The cast was game to do it for real. Dylan McDermott approached action scenes like a man personally offended by the concept of stunt doubles. “ It would be on us to make sure we pull him back and save him and be conservative with him, because he’s like an action star,” Mulvey says.

FBI: Most Wanted [NBC]

 “They were all very talented physically, and some of them could drive really well,” Bhambree says. “We got lucky with how much they were able to pull off.”

“ Edwin Hodge, I used to joke if the acting thing doesn’t work out, you could be a stunt man,” Mulvey adds. “He was just awesome to watch.”

The two originally met as NYU students—she studied acting and martial arts, he studied film production—and eventually moved to L.A. to try to break into action filmmaking. After the DVD market collapsed, they returned to New York and found the stunt world opening up just as diversity in casting widened.  “Honestly, I didn’t know that I could get into it because, being a woman minority, I just didn’t know that there was much opportunity for me,” Bhambree says. “We were really fortunate that there were some coordinators out in New York who were very diversity-minded, and the industry was changing, casting more diverse characters that I could double.”

Now, after several seasons on FBI: Most Wanted, they’re moving back toward directing with their short film Dual, currently on the festival circuit (most recently FilmQuest in Utah).

In other words: After proving they could pull off the impossible, week after week, Mulvey and Bhambree are ready to flip an ambulance or two for themselves.

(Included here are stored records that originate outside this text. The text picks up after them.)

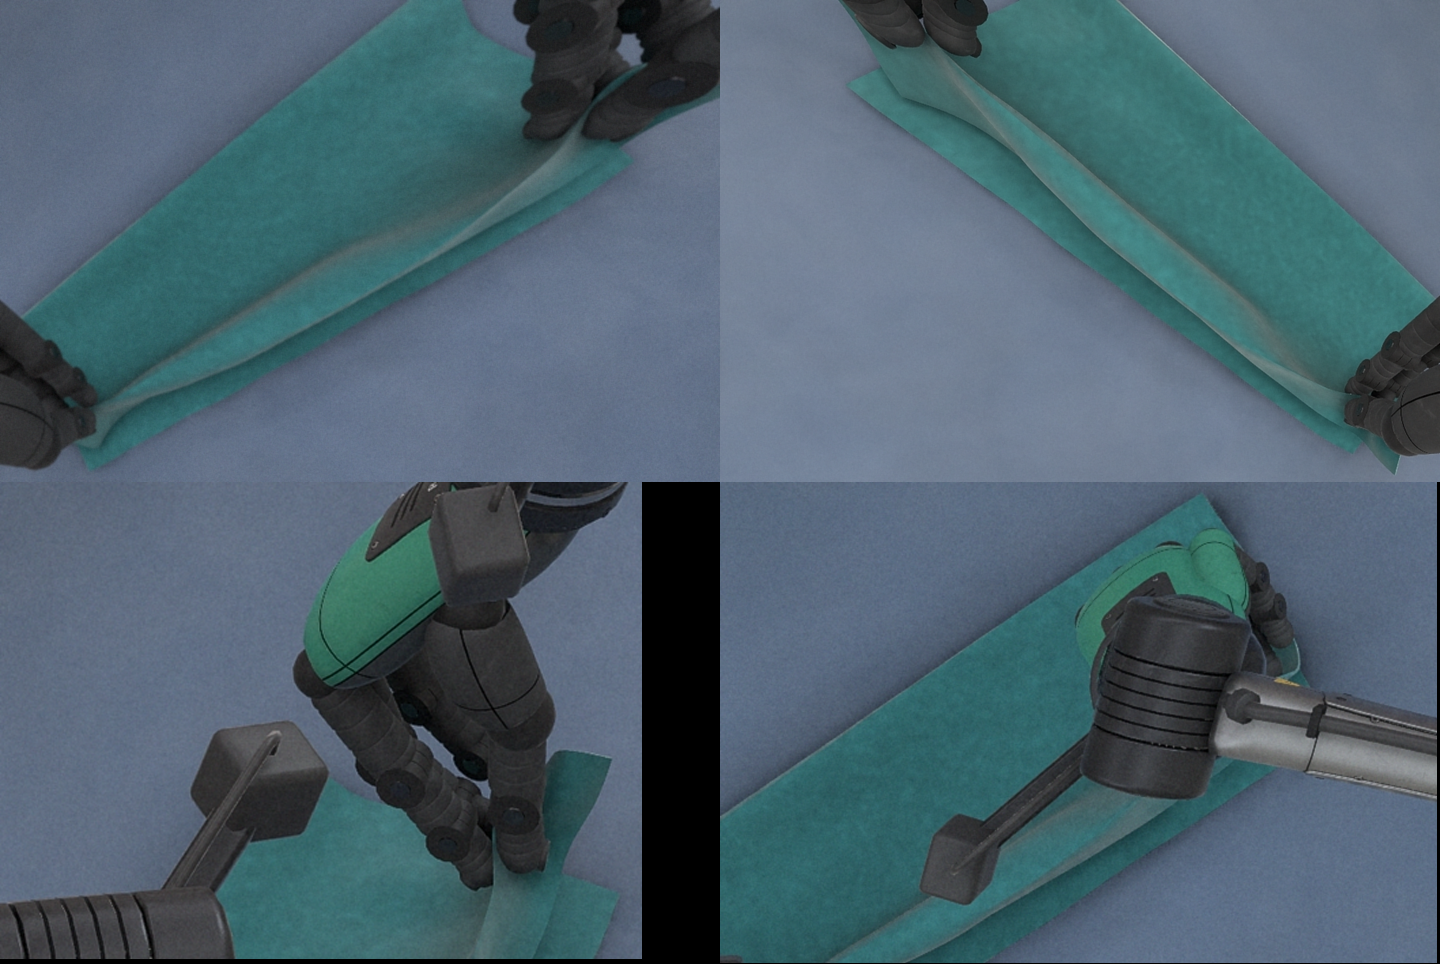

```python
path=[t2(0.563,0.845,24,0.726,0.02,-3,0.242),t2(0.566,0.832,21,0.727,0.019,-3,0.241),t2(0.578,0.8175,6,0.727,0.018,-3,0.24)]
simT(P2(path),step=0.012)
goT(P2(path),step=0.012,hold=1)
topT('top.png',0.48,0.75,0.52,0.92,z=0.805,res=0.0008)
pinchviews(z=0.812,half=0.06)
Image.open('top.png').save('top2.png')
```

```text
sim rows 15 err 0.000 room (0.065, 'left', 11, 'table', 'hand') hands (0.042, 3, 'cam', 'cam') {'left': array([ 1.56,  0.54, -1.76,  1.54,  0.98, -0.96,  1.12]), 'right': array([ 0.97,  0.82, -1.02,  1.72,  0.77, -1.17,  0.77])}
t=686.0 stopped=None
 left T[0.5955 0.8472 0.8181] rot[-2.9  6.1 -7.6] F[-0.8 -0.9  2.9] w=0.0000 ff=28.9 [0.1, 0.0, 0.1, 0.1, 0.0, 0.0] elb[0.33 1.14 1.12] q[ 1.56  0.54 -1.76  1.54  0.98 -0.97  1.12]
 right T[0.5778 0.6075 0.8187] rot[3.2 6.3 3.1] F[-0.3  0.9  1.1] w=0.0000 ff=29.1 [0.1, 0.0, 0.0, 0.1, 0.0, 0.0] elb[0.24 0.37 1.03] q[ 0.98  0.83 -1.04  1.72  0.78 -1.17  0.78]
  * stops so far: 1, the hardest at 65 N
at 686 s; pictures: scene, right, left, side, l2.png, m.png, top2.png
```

Declan Mulvey and Nitasha Bhambree are Emmy-nominated stunt coordinators and SAG Award-nominated stunt performers whose credits include everything from If I Had Legs I’d Kick You and The Penguin to Past Lives and The Blacklist. Their craft services go-to?  “Hard-boiled eggs,” Mulvey says. “The perfect food.” And if they needed a little cheat, Bhambree says they turned to peanut butter-filled pretzels. (Also a perfect food, in my opinion.)